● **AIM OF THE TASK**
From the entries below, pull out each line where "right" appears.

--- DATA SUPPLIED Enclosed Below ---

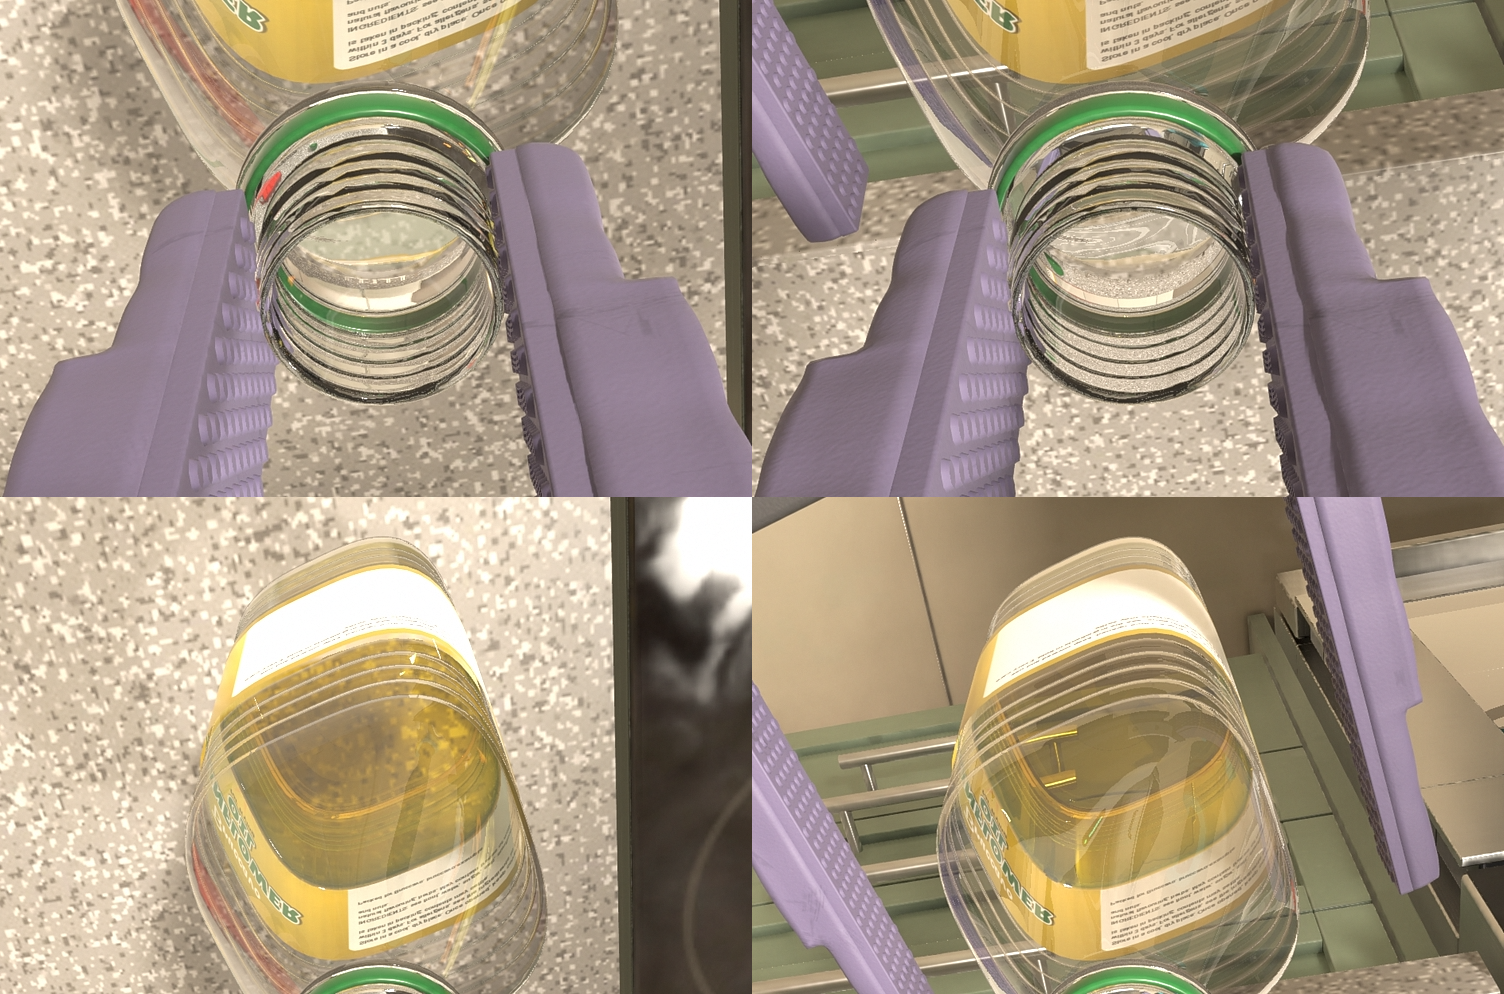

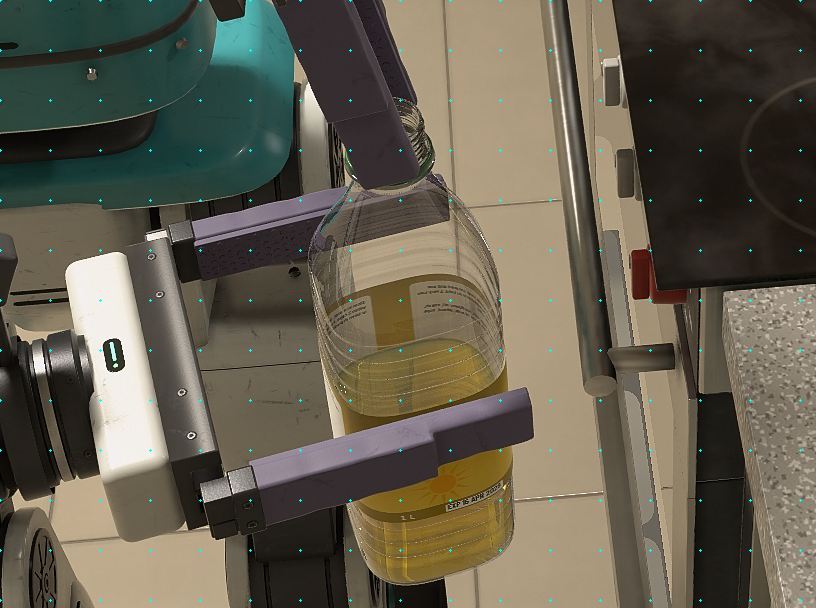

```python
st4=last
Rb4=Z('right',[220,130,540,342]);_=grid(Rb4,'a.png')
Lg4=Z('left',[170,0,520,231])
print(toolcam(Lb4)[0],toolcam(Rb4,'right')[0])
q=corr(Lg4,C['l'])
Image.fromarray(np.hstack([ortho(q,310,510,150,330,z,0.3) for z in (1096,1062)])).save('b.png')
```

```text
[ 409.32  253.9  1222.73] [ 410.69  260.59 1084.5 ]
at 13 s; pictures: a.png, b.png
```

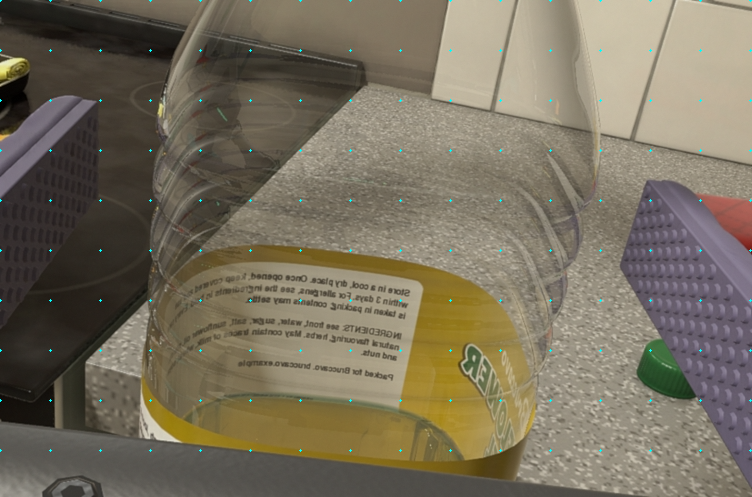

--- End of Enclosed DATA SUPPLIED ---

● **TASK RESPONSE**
Rb4=Z('right',[220,130,540,342]);_=grid(Rb4,'a.png')
print(toolcam(Lb4)[0],toolcam(Rb4,'right')[0])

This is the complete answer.